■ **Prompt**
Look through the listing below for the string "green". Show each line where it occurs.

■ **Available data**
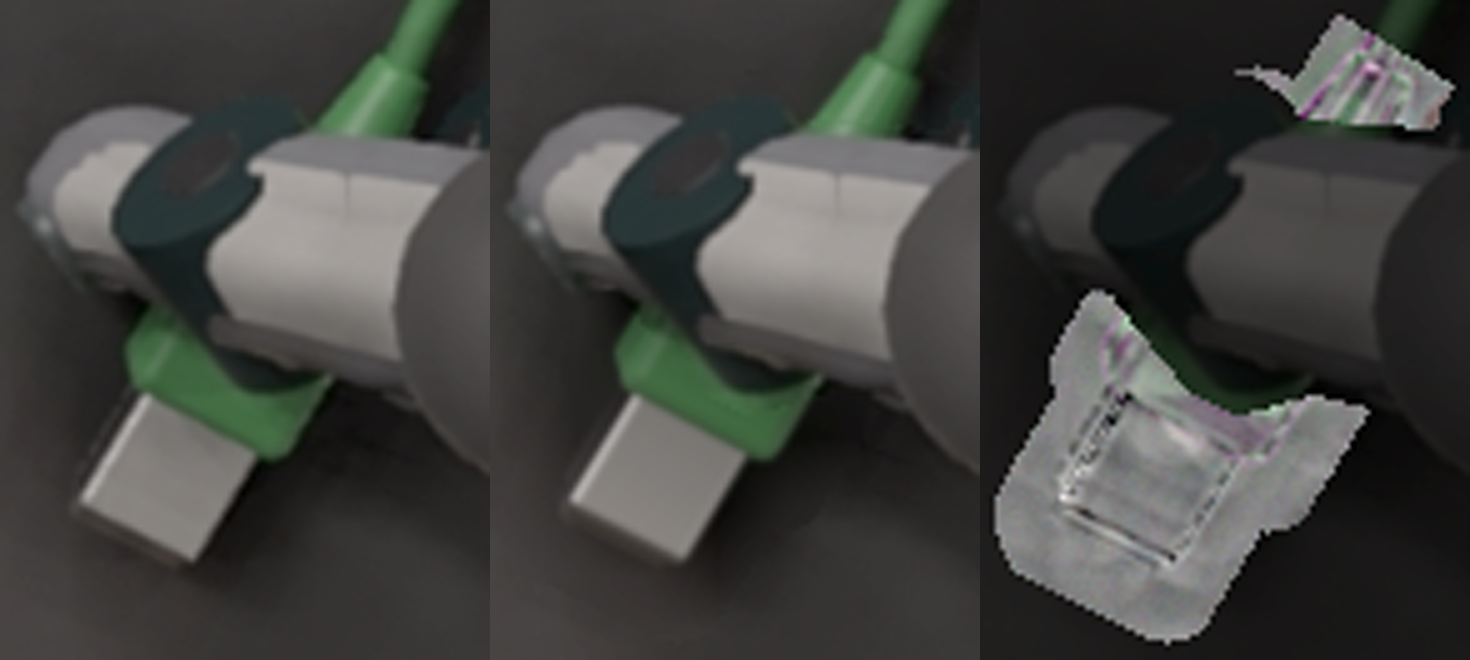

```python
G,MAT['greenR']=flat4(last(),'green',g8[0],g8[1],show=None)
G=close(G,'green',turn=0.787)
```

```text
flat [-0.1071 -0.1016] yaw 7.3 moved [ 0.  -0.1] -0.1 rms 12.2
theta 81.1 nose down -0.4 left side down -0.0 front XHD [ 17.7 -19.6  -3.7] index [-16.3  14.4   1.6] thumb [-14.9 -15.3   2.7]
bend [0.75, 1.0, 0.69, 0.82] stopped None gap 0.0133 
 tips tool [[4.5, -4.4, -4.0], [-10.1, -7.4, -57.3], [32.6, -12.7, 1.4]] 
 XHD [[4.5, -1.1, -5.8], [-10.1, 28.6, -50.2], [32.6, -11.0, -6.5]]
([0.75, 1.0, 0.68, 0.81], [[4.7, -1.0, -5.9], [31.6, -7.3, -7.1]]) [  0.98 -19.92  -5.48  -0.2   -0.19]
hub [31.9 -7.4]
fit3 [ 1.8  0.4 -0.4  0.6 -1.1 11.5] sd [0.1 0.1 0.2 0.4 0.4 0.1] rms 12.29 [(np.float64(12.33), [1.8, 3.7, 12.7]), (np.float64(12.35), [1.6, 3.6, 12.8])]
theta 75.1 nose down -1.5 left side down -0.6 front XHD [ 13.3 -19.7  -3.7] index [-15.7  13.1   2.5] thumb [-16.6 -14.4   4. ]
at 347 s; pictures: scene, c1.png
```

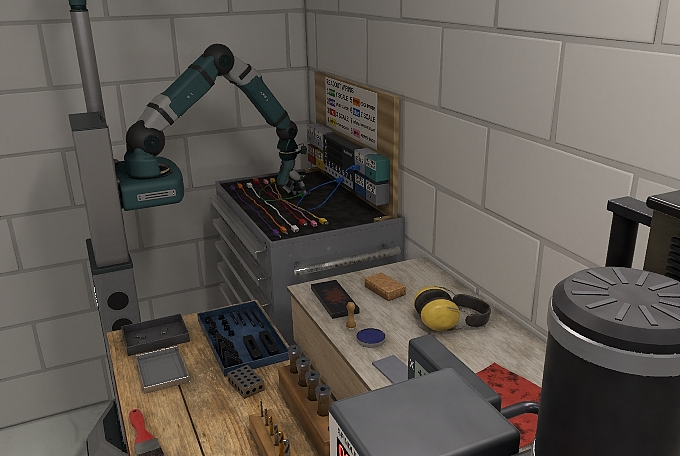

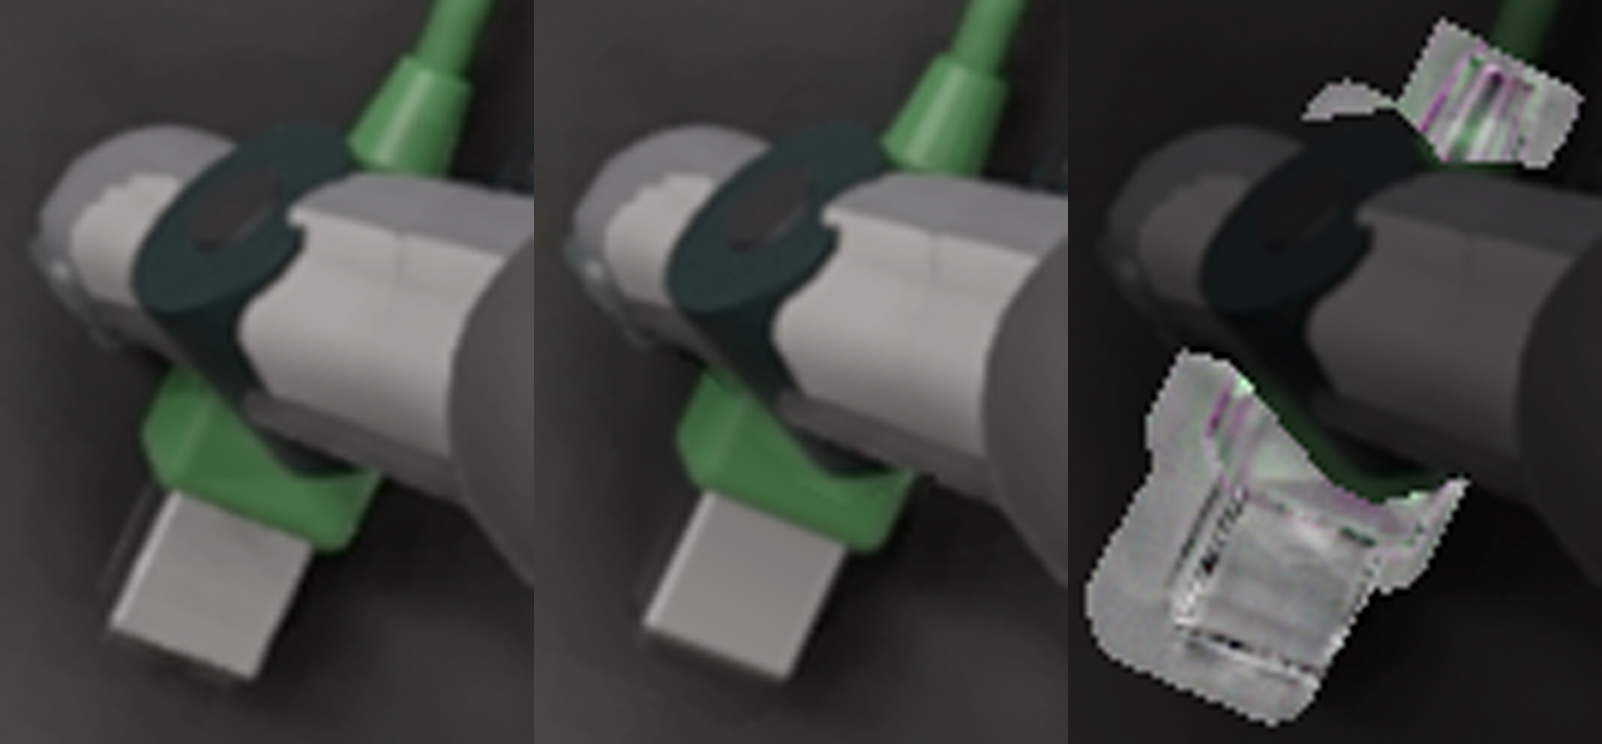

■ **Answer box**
G,MAT['greenR']=flat4(last(),'green',g8[0],g8[1],show=None)
G=close(G,'green',turn=0.787)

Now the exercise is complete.